There was nothing in the playbook on creating social distance, however, and on Sunday, the GTAA executive team realized it needed to rework the airport’s security and boarding protocols. Passengers are typically packed together like so many sardines as they move through choke points like security screening and baggage. To space them out, GTAA employees started ripping out barriers and putting in new temporary pedestrian walkways overnight on Sunday and into Monday morning, creating additional space. The GTAA also began closely monitoring lines at immigration desks in the arrivals area and holding newly landed aircraft at de-icing stations and gates to slow the flow of incoming traffic. “We re-imagined how passengers will queue up as they move through the terminals,” says Ms. Flint.
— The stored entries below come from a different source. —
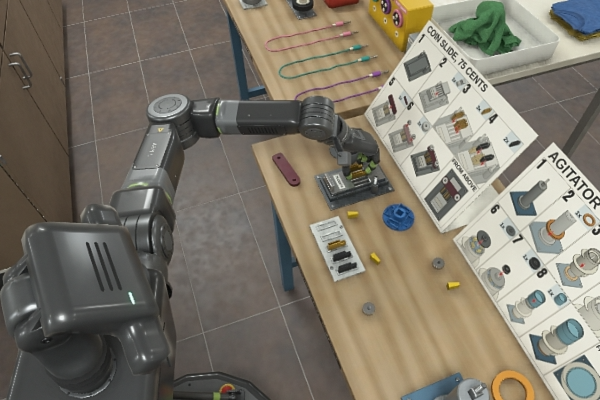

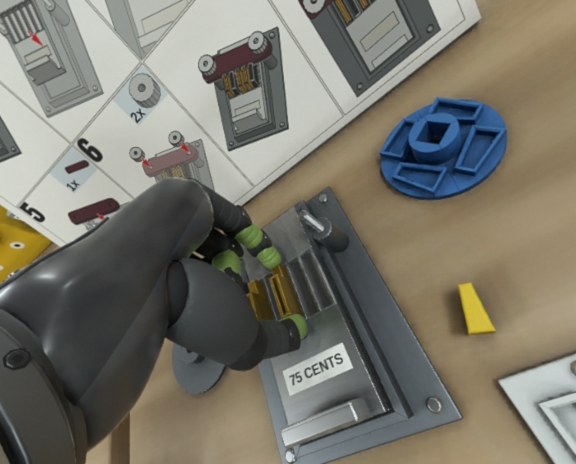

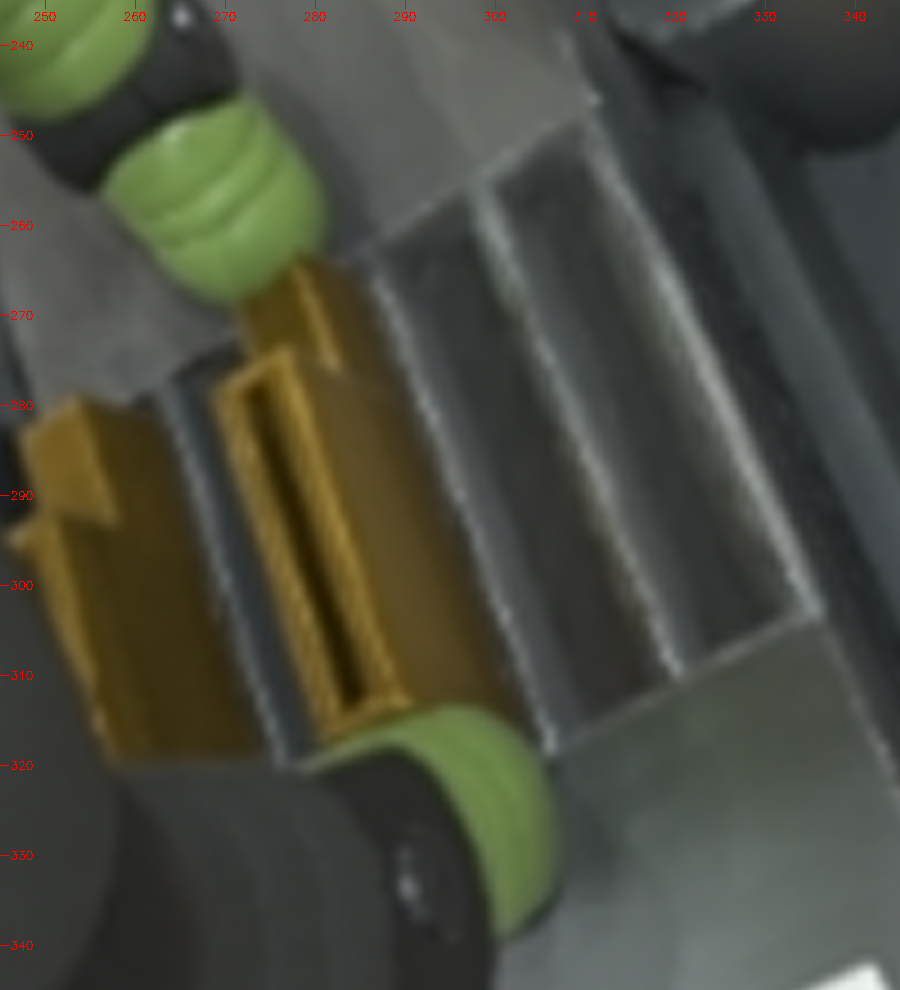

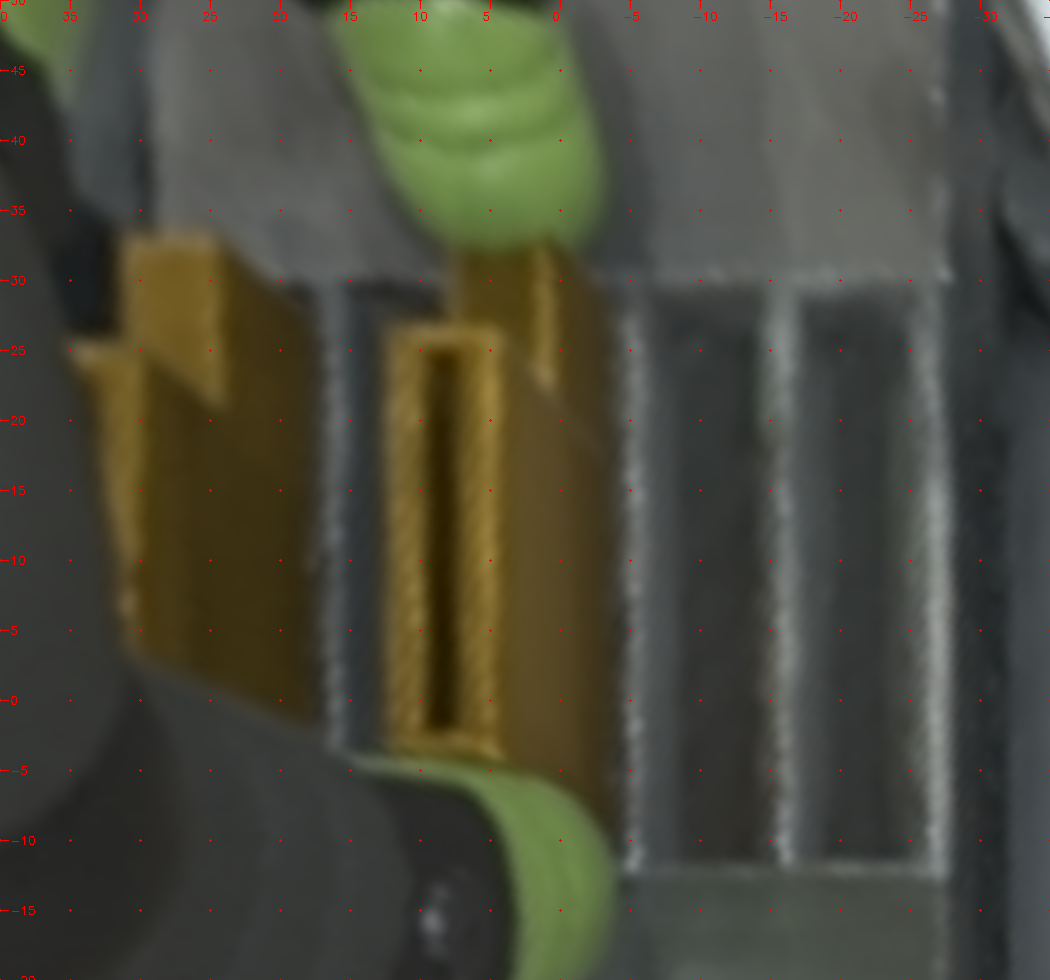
On Monday, Prime Minister Justin Trudeau closed the border to international travellers, leaving thousands of Canadians around the world stranded. At the same time as helping carriers deal with that logistical nightmare, Ms. Flint began to co-ordinate the shut-down of 93 restaurants and bars within the airport, striking a balancing between minimizing the spread of the virus and the need to provide travellers with coffee, a meal or a stiff preflight drink. By the end of the week, as passenger volumes continued to drop, only half of Pearson’s restaurants remained open.

Through it all, Ms. Flint stayed in touch via phone with long-time contacts, speaking frequently to Air Canada CEO Calin Rovinescu, and talked to new associates at all levels of government, in health care and at the dozens of business that operate at Pearson. She also turned occasionally to former colleagues in L.A. and Oakland, calling to comparing notes on how to cope. “The aviation community is a close-knit family,” she says.

She also had to oversee operations on the home front, checking in on her aging aunt in Hamilton and reminding her teenaged daughter to stay focused on online homework. In the middle of everything, she was able to breathe a sigh of relief when her son, who is in university, returned home from a spring break trip to Hawaii.

Wednesday brought a new crisis, however: As Air Canada, Westjet, Air Transat and charter operators began shutting down routes, they needed somewhere to park their idled jets – ideally close to the carriers’ maintenance teams, so they could service the planes. Ms. Flint says her team created room for about 70 aircraft, in part by temporarily closing passenger gates at terminals and moving jets into those slots. On Thursday night alone, Air Canada moved three more jets into Pearson’s aircraft parking lot.

By week’s end, Ms. Flint also began calling airlines and government health officials to offer up the GTAA’s services as part of a high-speed courier service for drugs and medical equipment, which generally move around the country on trucks and trains. Pearson handles 45 per cent of Canada’s air cargo; its service docks can handle 240 delivery trucks at a time. As the number of passenger flights – which typically carry cargo in their holds – continues to decline, Ms. Flint says GTAA crews are preparing to fill any gaps in cargo capacity by welcoming more freight aircraft to the airport.

Looking ahead, she says it’s clear her bold new strategic plan – now on hold – will need to acknowledge the challenges a pandemic poses to businesses with global links. That’s an approach she welcomes, reaching back again to what played out in September, 2001 – a touchstone moment for the aviation industry. “One thing to recall is that after 9/11, there were no further attacks. We adapted successfully,” says Ms. Flint. “What stands out is what can be accomplished when people are committed and resilient and work together.”

Editor’s note: (March 23, 2020): This article has been updated to correct the year for 9/11.